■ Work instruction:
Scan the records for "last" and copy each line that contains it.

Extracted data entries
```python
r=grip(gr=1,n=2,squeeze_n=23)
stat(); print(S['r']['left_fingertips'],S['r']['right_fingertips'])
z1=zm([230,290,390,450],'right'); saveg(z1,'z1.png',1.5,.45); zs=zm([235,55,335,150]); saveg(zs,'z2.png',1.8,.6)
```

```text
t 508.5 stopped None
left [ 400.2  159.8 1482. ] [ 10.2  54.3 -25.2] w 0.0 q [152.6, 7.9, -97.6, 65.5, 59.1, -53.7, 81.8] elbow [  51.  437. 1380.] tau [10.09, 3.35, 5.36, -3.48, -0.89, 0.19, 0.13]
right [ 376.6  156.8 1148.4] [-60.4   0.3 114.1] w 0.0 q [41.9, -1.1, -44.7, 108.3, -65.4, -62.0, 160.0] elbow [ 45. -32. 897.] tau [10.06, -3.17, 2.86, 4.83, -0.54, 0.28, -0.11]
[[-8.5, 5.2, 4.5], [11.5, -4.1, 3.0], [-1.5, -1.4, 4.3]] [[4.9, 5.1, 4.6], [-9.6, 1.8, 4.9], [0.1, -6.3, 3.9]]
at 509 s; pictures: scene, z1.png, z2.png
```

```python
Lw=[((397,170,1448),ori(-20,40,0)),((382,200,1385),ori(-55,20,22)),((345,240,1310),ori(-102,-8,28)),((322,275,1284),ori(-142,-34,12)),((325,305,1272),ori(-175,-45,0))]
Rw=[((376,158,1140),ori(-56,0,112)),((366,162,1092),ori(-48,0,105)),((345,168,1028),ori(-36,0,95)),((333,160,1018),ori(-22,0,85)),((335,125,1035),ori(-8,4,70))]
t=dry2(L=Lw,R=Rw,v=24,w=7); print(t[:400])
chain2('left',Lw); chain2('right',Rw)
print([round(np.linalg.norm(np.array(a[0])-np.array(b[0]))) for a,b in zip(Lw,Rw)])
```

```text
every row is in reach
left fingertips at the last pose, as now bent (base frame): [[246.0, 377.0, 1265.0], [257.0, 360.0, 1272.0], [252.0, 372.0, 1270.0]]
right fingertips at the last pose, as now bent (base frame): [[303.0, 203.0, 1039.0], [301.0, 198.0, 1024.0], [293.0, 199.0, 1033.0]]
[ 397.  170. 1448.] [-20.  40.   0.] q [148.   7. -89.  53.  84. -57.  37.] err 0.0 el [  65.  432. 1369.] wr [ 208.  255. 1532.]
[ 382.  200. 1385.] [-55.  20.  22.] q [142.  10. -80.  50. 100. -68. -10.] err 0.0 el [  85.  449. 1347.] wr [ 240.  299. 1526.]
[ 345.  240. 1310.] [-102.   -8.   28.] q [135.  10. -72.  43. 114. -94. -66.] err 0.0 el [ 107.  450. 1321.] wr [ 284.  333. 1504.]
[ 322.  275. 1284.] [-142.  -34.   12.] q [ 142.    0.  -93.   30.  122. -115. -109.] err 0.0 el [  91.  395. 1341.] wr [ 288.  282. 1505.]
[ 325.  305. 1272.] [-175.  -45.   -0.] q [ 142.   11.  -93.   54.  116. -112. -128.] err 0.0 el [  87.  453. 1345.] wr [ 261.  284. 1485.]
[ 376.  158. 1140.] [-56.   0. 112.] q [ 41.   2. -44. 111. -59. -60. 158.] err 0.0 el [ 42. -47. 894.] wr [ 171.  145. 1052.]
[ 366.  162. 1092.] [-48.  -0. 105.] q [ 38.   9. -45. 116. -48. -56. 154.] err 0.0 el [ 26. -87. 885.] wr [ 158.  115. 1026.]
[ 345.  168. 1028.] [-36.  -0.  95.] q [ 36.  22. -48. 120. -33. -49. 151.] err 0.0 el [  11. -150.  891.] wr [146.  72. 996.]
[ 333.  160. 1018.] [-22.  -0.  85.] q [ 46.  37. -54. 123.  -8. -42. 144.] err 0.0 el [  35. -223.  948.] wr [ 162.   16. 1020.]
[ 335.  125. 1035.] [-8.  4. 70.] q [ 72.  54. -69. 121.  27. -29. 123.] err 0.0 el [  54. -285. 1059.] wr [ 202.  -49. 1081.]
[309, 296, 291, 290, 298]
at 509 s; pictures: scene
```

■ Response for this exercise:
left fingertips at the last pose, as now bent (base frame): [[246.0, 377.0, 1265.0], [257.0, 360.0, 1272.0], [252.0, 372.0, 1270.0]]
right fingertips at the last pose, as now bent (base frame): [[303.0, 203.0, 1039.0], [301.0, 198.0, 1024.0], [293.0, 199.0, 1033.0]]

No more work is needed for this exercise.